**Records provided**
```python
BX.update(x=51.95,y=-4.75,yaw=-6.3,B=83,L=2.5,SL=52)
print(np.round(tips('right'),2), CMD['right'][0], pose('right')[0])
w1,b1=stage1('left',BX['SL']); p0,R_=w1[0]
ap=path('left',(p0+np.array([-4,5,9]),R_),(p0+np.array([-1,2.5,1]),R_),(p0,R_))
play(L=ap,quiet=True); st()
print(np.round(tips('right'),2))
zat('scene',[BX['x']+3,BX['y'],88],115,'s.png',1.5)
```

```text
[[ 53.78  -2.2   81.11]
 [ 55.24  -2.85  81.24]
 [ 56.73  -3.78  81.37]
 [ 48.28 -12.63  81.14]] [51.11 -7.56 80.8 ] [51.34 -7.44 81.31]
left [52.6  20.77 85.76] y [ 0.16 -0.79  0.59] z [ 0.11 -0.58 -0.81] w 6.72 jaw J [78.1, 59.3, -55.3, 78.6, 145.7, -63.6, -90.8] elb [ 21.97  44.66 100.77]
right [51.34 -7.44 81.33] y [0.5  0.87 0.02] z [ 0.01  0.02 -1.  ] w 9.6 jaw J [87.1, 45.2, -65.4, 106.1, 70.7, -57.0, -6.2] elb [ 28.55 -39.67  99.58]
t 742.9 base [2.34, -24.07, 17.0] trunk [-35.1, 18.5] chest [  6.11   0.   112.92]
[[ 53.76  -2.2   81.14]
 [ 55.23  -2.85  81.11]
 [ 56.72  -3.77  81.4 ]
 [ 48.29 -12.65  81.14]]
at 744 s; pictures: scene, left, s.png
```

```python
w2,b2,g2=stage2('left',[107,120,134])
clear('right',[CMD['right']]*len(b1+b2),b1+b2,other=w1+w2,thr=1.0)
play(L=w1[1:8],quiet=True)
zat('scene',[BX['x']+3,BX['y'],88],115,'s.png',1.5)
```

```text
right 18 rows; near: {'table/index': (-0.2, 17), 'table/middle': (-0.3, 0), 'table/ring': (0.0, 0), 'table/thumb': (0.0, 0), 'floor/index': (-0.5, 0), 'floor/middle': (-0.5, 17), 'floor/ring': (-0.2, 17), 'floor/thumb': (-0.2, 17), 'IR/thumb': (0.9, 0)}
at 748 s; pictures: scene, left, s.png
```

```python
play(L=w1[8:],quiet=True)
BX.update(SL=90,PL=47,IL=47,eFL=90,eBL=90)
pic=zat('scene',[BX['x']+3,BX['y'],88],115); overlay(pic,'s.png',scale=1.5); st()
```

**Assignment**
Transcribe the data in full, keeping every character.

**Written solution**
```python
BX.update(x=51.95,y=-4.75,yaw=-6.3,B=83,L=2.5,SL=52)
print(np.round(tips('right'),2), CMD['right'][0], pose('right')[0])
w1,b1=stage1('left',BX['SL']); p0,R_=w1[0]
ap=path('left',(p0+np.array([-4,5,9]),R_),(p0+np.array([-1,2.5,1]),R_),(p0,R_))
play(L=ap,quiet=True); st()
print(np.round(tips('right'),2))
zat('scene',[BX['x']+3,BX['y'],88],115,'s.png',1.5)
```

```text
[[ 53.78  -2.2   81.11]
 [ 55.24  -2.85  81.24]
 [ 56.73  -3.78  81.37]
 [ 48.28 -12.63  81.14]] [51.11 -7.56 80.8 ] [51.34 -7.44 81.31]
left [52.6  20.77 85.76] y [ 0.16 -0.79  0.59] z [ 0.11 -0.58 -0.81] w 6.72 jaw J [78.1, 59.3, -55.3, 78.6, 145.7, -63.6, -90.8] elb [ 21.97  44.66 100.77]
right [51.34 -7.44 81.33] y [0.5  0.87 0.02] z [ 0.01  0.02 -1.  ] w 9.6 jaw J [87.1, 45.2, -65.4, 106.1, 70.7, -57.0, -6.2] elb [ 28.55 -39.67  99.58]
t 742.9 base [2.34, -24.07, 17.0] trunk [-35.1, 18.5] chest [  6.11   0.   112.92]
[[ 53.76  -2.2   81.14]
 [ 55.23  -2.85  81.11]
 [ 56.72  -3.77  81.4 ]
 [ 48.29 -12.65  81.14]]
at 744 s; pictures: scene, left, s.png
```

```python
w2,b2,g2=stage2('left',[107,120,134])
clear('right',[CMD['right']]*len(b1+b2),b1+b2,other=w1+w2,thr=1.0)
play(L=w1[1:8],quiet=True)
zat('scene',[BX['x']+3,BX['y'],88],115,'s.png',1.5)
```

```text
right 18 rows; near: {'table/index': (-0.2, 17), 'table/middle': (-0.3, 0), 'table/ring': (0.0, 0), 'table/thumb': (0.0, 0), 'floor/index': (-0.5, 0), 'floor/middle': (-0.5, 17), 'floor/ring': (-0.2, 17), 'floor/thumb': (-0.2, 17), 'IR/thumb': (0.9, 0)}
at 748 s; pictures: scene, left, s.png
```

```python
play(L=w1[8:],quiet=True)
BX.update(SL=90,PL=47,IL=47,eFL=90,eBL=90)
pic=zat('scene',[BX['x']+3,BX['y'],88],115); overlay(pic,'s.png',scale=1.5); st()
```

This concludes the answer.